First, in a contract for the sale of land, after time has been made, or has become, of the essence of the contract, if the purchaser fails to complete, the vendor can either treat the purchaser as having repudiated the contract, accept the repudiation, and proceed to claim damages for breach of the contract, both parties being discharged from further performance of the contract; or he may seek from the court an order for specific performance with damages for any loss arising from delay in performance. (Similar remedies are of course available to purchasers against vendors.) This is simply the ordinary law of contract applied to contracts capable of specific performance.
Secondly, the vendor may proceed by action for the above remedies (viz. specific performance or damages) in the alternative. At the trial he will however have to elect which remedy to pursue.
Thirdly, if the vendor treats the purchaser as having repudiated the contract and accepts the repudiation, he cannot thereafter seek specific performance. This follows from the fact that, the purchaser having repudiated the contract and his repudiation having been accepted, both parties are discharged from further performance.
At this point it is important to dissipate a fertile source of confusion and to make clear that although the vendor is sometimes referred to in the above situation as "rescinding" the contract, this so-called "rescission" is quite different from rescission ab initio, such as may arise for example in cases of mistake, fraud or lack of consent. In those cases, the contract is treated in law as never having come into existence. (Cases of a contractual right to rescind may fall under this principle but are not relevant to the present discussion.) In the case of an accepted repudiatory breach the contract has come into existence but has been put an end to or discharged. Whatever contrary indications may be disinterred from old authorities, it is now quite clear, under the general law of contract, that acceptance of a repudiatory breach does not bring about "rescission ab initio". I need only quote one passage to establish these propositions.
In Heyman v Darwins Ltd [1942] A.C. 356 Lord Porter said, at p. 399:
"To say that the contract is rescinded or has come to an end or has ceased to exist may in individual cases convey the truth with sufficient accuracy, but the fuller expression that the injured party is thereby absolved from future performance of his obligations under the contract is a more exact description of the position. Strictly speaking, to say that on acceptance of the renunciation of a contract the contract is rescinded is incorrect. In such a case the injured party may accept the renunciation as a breach going to the root of the whole of the consideration. By that acceptance he is discharged from further performance and may bring an action for damages, but the contract itself is not rescinded.""

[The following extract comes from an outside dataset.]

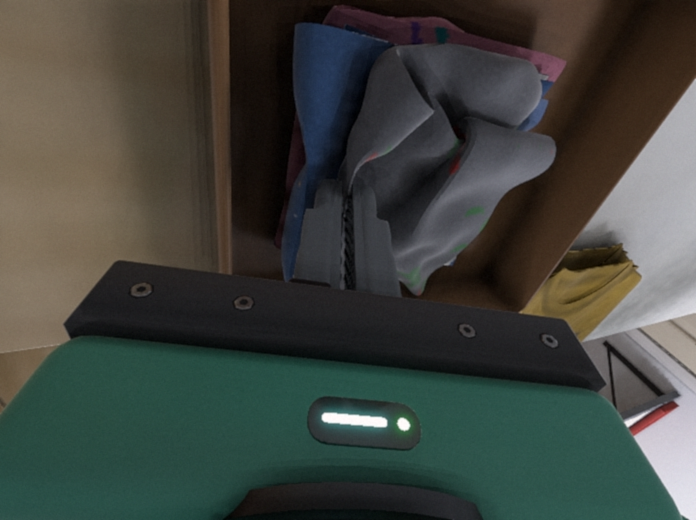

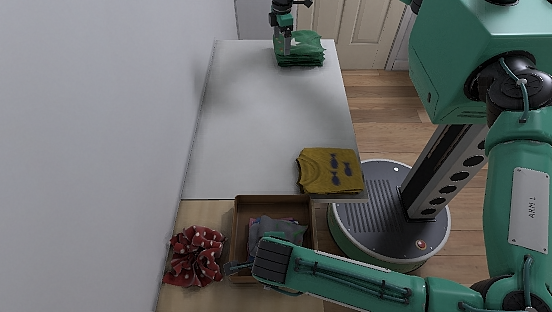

"When a party to a simple contract, upon a breach by the other contracting party of a condition of the contract, elects to treat the contract as no longer binding upon him, the contract is not rescinded as from the beginning. Both parties are discharged from the further performance of the contract, but rights are not divested or discharged which have already been unconditionally acquired. Rights and obligations which arise from the partial execution of the contract and causes of action which have accrued from its breach alike continue unaffected. When a contract is rescinded because of matters which affect its formation, as in the case of fraud, the parties are to be rehabilitated and restored, so far as may be, to the position they occupied before the contract was made. But when a contract, which is not void or voidable at law, or liable to be set aside in equity, is dissolved at the election of one party because the other has not observed an essential condition or has committed a breach going to its root, the contract is determined so far as it is executory only and the party in default is liable for damages for its breach."
"Where such an election is made (a) there is substituted by implication of law for the primary obligations of the party in default which remain unperformed a secondary obligation to pay monetary compensation to the other party for the loss sustained by him in consequence of their non-performance in the future and (b) the unperformed primary obligations of that other party are discharged."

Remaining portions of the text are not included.